Он снова замолчал, а Комаров задумался. Только что Кудрявцев вызывал в нем искреннее сочувствие. Теперь он невольно спрашивал себя: почему этот человек так оскорбительно говорит о Харламове? По-видимому, он очень мало знает этого парня. Но как уверенно клеймит его позором! «Преступник», «недоучка», «нигилист»…
«Нигилист, — повторил про себя Комаров. — Не слишком ли поспешно произносим мы это слово, когда следовало бы серьезно подумать?..»
Да, только что перед ним сидел страдающий, нуждающийся в помощи человек. Отец. Но сейчас в нем стали проявляться новые черты: категоричность тона, жесткость суждений, непогрешимость выводов и оценок…
Это насторожило Комарова.
— Да, сложное дело, — задумчиво проговорил он. — Чем же вы все-таки объясняете то, что случилось? Как Валя, девушка, по вашим словам, с идеалами, могла влюбиться в такого парня? Это противоестественно…
— Конечно! — подхватил Кудрявцев. — Именно противоестественно! Это я и пытался ей доказать! Но…
Комаров глядел на него выжидательно.
— Как вам объяснить… — продолжал Кудрявцев. — Все, что я говорю Вале, только ожесточает ее. Нет, ожесточает — не то слово. Как бы укрепляет ее решимость. Раньше я был уверен, что ею руководит только чувство… Понимаете, любовь… Но теперь вижу и другое.
— Что именно?
— Борьбу за этого парня она воспринимает как некий… как это назвать… гражданский долг. Нечто вроде битвы за справедливость… Обостренное чувство справедливости. Понимаете?
— Понимаю.
— На самом же деле все гораздо проще: наивная девушка, совершенно не знающая жизни, попала под влияние разложившегося парня…

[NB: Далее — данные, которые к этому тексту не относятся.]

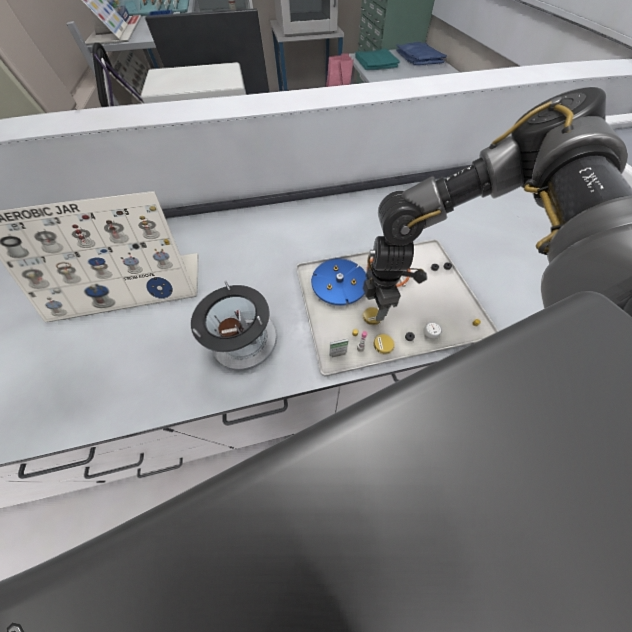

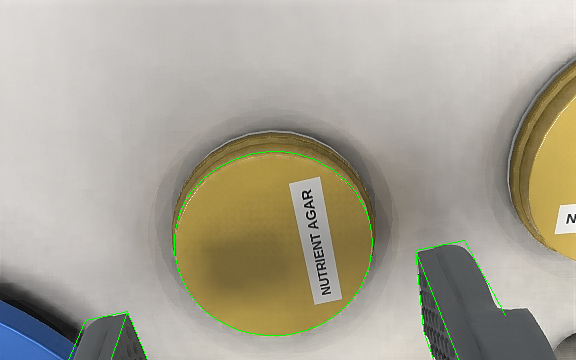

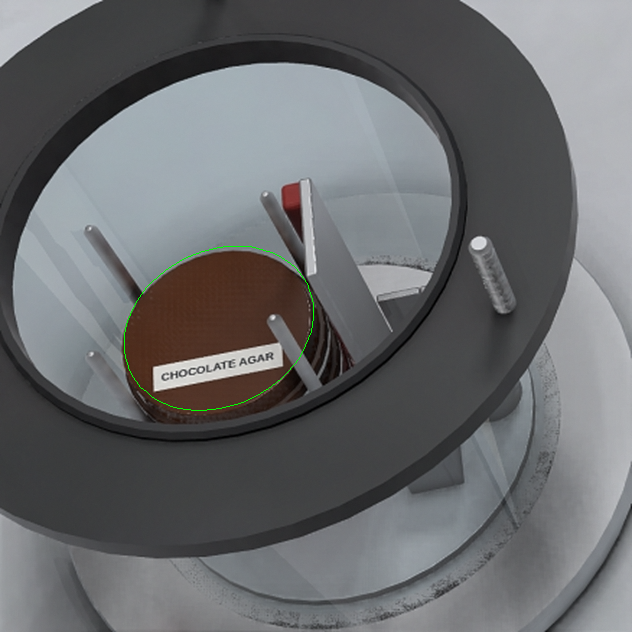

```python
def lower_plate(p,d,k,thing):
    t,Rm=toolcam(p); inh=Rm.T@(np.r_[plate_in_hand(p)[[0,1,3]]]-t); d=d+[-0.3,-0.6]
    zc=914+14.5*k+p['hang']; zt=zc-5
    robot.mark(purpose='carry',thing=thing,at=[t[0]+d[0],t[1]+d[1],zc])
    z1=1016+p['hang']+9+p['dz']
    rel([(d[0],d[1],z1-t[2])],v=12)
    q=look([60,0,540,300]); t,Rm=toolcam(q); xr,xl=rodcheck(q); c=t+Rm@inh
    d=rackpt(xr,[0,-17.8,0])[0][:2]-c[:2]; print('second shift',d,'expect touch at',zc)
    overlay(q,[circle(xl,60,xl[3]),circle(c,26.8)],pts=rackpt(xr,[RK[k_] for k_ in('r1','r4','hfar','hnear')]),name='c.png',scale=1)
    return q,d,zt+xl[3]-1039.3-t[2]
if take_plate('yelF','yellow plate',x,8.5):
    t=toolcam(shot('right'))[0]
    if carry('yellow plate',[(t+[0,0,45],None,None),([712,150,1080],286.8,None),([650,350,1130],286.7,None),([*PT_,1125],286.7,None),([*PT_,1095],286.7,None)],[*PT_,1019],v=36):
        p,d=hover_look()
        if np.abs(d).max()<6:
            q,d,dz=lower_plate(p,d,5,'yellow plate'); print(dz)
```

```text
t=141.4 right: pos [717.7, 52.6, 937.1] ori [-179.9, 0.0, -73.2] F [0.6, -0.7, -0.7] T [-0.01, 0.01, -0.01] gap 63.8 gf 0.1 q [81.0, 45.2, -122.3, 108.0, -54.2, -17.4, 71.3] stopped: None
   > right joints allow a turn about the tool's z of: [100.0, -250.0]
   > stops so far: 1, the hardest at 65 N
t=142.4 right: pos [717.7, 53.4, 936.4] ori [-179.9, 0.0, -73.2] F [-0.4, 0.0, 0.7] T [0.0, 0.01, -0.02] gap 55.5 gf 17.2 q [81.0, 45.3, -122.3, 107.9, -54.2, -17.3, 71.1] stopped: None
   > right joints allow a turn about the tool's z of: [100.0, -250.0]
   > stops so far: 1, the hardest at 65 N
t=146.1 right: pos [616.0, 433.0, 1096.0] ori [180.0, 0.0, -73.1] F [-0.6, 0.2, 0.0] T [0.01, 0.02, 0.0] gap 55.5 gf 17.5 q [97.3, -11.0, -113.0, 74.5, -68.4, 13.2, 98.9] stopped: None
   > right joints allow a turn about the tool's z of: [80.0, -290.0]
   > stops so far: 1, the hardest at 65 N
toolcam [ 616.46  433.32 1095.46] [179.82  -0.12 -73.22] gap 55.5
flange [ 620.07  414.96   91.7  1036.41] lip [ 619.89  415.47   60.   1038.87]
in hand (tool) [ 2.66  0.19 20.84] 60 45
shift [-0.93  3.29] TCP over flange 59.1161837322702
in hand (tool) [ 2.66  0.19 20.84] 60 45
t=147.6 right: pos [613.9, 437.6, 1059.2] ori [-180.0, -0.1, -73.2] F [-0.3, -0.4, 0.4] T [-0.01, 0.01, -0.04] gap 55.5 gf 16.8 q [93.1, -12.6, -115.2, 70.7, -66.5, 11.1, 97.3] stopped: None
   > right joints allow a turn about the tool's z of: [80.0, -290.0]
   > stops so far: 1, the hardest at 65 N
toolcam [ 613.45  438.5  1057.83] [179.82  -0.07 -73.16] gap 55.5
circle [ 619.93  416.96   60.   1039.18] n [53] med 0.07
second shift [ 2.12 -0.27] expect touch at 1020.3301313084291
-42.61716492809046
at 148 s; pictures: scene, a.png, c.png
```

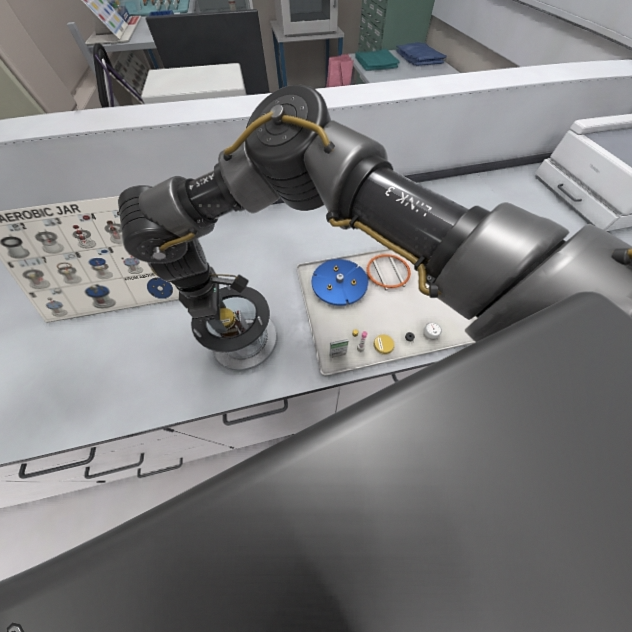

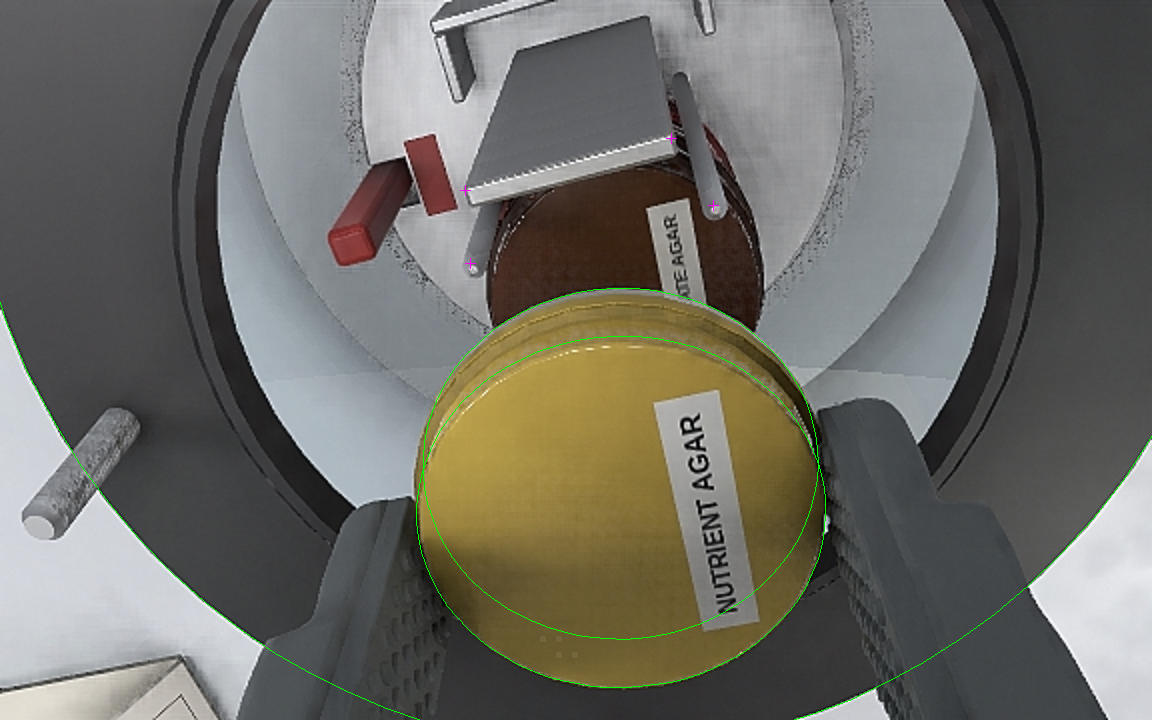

— Все-таки почему вы о нем такого мнения? Я хотел бы знать несколько подробнее… Простите, что я снова и снова возвращаюсь к этому вопросу. Мне хочется до конца понять, что это за парень…
— Но я уже говорил! Кроме того, был суд!
— Разумеется, был суд, — задумчиво повторил Комаров. — Но предположим, что Харламов не совсем такой, как думаете вы и даже как показалось суду. Или Валя не совсем такая, как вам кажется. Одно из двух. Конечно, я выбрал бы первое.
— Нет! — отчеканил Кудрявцев. — Я не допускаю ни того, ни другого.
«Почему? — подумал Комаров. — Почему ты не допускаешь? Почему ты так уверен в своей непогрешимости? Почему бы тебе не допустить, что человек, которого ты считаешь плохим, не так уж плох? Почему бы не попытаться проникнуть в его душу?..»
— Ваша дочь, по-видимому, думает иначе? — спросил он.
— Сейчас меня не интересует, что думает моя дочь!
Комаров пристально и с откровенным любопытством посмотрел на Кудрявцева.
— Но вы же сами сказали, что у нее обостренное чувство справедливости. Может быть, стоит положиться на него?
— Но это ложное, наивное чувство! — воскликнул Кудрявцев. — Оно навеяно атмосферой последних лет, всеми этими разговорами о честности, смелости… Слишком много слов! — Он с некоторой опаской взглянул на Комарова. — Впрочем, вы, вероятно, не разделяете моего отношения…
— Почему же? — усмехнулся Комаров. — Кое в чем разделяю…
— Тогда мы поймем друг друга!
— Возможно, — неопределенно сказал Комаров, — но сейчас я хотел бы уяснить, чем я могу вам помочь?
— Не знаю! — вырвалось у Кудрявцева. — Ничего не знаю… Когда-то и я сидел в этом кабинете. Ко мне также приходили люди по так называемым личным вопросам… — Он обвел комнату медленным взглядом. — Все течет, все изменяется… — добавил он с горькой усмешкой.
— Николай Константинович, — пристально глядя на Кудрявцева, спросил Комаров, — вам и теперь кажется, что это кресло обладает магическими свойствами?
— Нет, нет, зачем же так примитивно? — запротестовал Кудрявцев. — Не место красит человека, и так далее. Но все же…
— Но все же вы хотите сказать, что если бы сидели сейчас в моем кресле, а я там, где сидите вы, то смогли бы дать мне совет?
— Думаю, что да, — ответил Кудрявцев и посмотрел Комарову прямо в глаза.